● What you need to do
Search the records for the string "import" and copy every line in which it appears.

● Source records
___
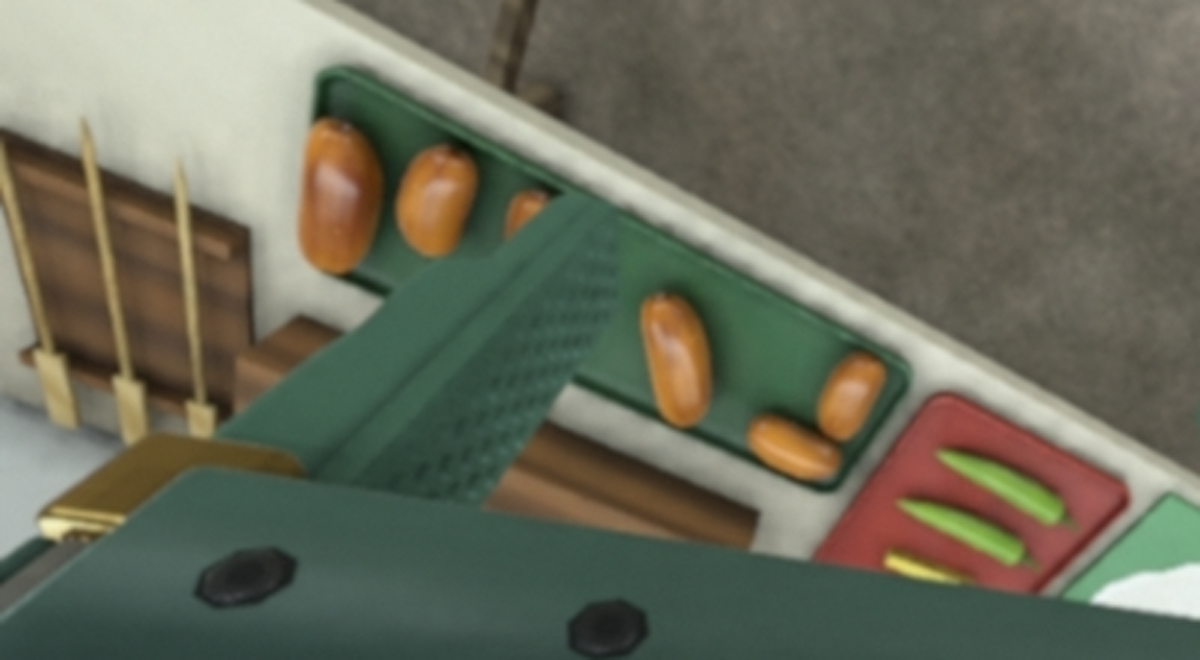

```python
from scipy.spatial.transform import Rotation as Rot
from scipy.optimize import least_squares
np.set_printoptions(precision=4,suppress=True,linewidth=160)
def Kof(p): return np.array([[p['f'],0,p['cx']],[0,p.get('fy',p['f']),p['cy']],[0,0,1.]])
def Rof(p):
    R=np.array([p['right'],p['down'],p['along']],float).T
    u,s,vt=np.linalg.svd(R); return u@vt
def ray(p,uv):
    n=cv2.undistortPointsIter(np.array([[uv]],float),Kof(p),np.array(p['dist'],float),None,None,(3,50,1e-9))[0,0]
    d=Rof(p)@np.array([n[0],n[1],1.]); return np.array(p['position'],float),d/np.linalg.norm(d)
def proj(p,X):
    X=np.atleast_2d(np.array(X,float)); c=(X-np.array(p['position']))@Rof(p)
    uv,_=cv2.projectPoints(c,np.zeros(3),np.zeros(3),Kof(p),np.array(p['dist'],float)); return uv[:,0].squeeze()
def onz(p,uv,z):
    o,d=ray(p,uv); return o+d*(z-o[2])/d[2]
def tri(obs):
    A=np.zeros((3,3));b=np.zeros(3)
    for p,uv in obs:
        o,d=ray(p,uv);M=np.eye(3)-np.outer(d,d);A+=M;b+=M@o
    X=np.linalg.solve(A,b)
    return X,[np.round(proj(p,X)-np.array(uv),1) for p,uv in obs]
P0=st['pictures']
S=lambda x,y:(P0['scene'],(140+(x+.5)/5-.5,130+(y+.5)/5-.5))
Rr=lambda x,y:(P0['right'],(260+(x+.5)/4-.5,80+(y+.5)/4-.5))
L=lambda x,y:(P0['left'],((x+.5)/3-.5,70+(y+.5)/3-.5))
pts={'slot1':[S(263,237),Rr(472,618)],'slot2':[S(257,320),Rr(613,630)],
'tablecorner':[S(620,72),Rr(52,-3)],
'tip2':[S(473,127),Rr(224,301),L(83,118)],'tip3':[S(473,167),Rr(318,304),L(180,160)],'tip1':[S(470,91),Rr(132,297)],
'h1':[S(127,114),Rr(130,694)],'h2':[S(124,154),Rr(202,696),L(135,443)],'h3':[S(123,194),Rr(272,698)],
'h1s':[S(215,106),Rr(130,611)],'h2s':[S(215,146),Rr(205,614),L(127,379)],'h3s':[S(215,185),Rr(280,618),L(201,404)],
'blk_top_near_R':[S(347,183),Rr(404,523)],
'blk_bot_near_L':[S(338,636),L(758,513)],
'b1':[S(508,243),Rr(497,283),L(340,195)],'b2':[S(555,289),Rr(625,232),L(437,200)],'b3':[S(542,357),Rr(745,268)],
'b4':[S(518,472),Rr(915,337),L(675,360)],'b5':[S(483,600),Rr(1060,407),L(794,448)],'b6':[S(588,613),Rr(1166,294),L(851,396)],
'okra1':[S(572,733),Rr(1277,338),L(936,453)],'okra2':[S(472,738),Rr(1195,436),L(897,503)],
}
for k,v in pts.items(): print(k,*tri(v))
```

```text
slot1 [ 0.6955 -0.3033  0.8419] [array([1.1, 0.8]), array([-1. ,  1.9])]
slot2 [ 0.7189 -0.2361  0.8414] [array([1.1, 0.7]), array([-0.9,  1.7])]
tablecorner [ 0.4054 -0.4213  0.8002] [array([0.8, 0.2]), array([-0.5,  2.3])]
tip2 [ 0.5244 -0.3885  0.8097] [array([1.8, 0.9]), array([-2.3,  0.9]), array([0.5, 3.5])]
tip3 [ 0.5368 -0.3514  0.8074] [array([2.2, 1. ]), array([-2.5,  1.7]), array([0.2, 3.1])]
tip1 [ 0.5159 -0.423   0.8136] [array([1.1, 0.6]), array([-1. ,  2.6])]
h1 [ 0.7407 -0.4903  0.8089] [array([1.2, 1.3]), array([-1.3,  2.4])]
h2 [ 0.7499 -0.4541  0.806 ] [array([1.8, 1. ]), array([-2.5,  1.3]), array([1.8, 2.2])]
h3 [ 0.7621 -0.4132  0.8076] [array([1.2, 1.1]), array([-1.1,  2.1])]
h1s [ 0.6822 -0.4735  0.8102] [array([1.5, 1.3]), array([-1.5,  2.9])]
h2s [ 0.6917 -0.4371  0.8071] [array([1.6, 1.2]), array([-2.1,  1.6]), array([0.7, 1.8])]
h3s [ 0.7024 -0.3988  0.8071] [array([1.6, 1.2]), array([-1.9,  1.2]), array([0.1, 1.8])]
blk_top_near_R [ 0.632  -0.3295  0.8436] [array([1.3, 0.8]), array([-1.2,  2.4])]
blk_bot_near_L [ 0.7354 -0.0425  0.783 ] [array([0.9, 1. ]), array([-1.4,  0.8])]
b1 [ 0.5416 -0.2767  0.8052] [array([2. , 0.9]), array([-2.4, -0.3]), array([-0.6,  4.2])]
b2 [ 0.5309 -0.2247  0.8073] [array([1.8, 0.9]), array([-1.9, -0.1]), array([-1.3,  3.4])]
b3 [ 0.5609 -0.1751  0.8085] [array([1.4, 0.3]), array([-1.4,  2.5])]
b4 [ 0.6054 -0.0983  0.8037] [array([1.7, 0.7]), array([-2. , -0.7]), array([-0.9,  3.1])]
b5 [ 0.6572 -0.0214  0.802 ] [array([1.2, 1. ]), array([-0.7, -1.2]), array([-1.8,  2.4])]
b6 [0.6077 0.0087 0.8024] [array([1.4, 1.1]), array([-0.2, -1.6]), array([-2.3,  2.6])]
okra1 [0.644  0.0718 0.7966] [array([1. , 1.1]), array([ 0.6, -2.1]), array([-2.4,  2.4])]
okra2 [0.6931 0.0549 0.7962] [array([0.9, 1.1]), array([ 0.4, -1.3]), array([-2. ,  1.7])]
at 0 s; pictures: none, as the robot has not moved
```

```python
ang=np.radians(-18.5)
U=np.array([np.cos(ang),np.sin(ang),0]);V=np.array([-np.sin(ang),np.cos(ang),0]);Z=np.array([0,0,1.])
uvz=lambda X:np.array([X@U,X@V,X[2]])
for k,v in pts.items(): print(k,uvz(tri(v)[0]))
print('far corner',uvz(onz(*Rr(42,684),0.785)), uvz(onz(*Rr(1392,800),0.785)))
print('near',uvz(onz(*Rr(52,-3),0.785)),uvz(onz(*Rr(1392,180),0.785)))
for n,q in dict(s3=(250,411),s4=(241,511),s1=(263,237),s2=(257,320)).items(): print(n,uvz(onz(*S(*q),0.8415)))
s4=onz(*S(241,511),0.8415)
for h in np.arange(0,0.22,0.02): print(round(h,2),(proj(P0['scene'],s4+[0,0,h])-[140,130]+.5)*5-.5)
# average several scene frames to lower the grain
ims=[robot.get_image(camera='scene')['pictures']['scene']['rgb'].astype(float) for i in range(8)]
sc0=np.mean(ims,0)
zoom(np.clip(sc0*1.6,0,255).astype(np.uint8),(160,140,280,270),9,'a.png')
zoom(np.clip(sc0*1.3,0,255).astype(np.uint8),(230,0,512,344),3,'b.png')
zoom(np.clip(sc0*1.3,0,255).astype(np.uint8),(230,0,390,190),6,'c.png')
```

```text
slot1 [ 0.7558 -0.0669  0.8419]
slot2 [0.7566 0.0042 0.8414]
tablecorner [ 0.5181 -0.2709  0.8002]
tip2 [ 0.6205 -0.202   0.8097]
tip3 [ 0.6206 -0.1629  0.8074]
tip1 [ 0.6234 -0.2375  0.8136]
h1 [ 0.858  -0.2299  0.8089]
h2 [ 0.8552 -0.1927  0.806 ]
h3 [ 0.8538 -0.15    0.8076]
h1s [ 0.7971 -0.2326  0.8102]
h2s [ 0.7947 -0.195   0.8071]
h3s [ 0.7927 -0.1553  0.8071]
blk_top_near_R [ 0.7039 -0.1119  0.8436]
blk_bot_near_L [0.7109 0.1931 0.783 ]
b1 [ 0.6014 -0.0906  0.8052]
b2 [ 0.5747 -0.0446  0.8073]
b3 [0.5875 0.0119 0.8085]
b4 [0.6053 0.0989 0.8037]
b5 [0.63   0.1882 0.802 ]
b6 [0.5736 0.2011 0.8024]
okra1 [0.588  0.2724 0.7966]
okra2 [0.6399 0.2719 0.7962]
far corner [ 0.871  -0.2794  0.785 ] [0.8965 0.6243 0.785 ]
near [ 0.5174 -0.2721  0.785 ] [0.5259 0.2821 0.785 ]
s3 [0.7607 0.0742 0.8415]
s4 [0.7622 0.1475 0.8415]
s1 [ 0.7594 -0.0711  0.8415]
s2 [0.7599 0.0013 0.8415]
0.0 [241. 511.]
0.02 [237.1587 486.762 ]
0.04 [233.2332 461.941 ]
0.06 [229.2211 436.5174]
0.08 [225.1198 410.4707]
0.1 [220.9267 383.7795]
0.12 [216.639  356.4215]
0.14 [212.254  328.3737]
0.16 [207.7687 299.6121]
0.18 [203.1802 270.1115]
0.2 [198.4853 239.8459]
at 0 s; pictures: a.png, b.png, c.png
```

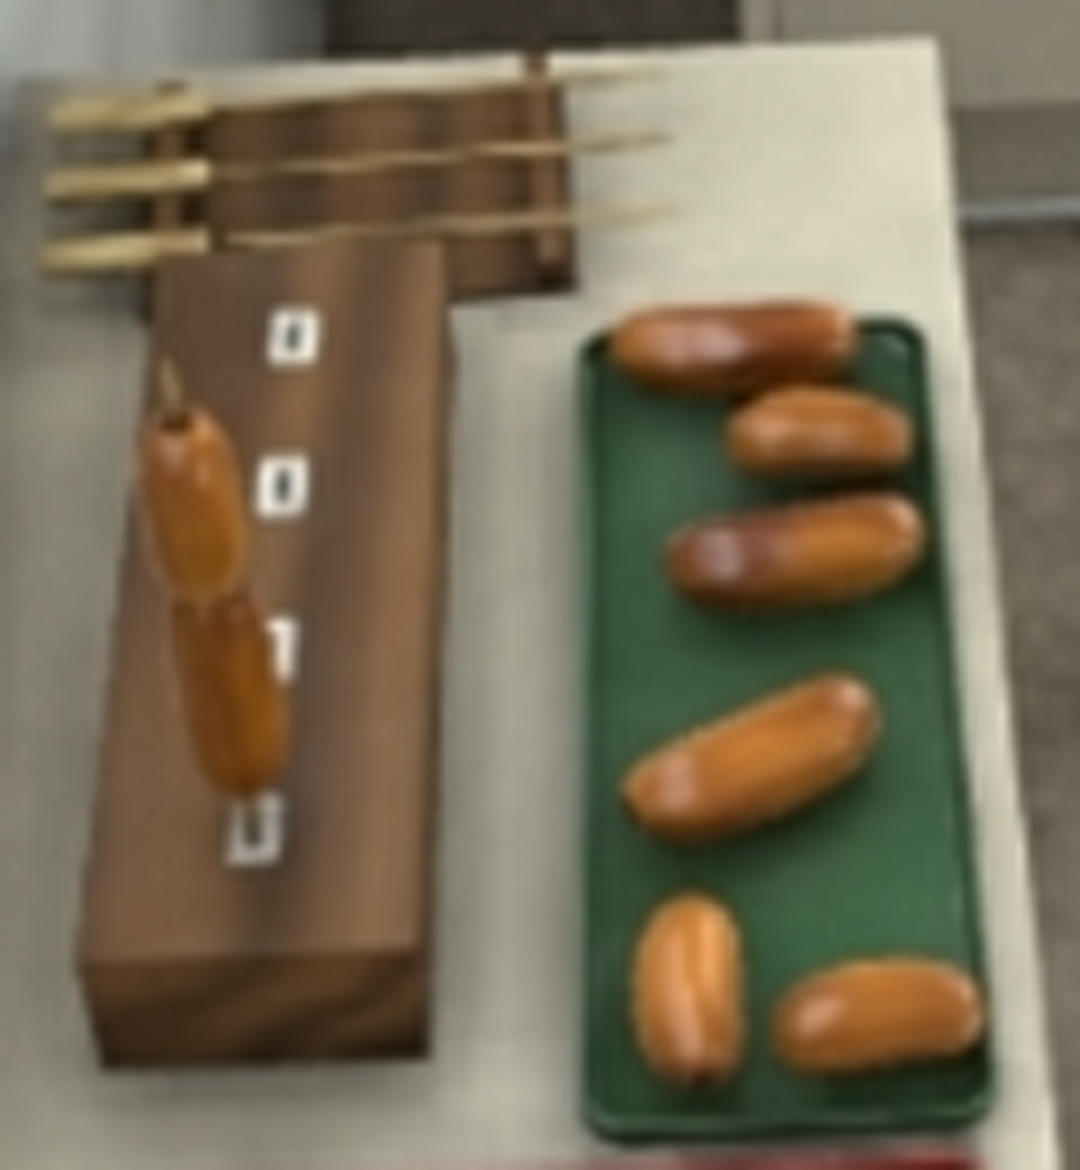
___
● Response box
from scipy.spatial.transform import Rotation as Rot
from scipy.optimize import least_squares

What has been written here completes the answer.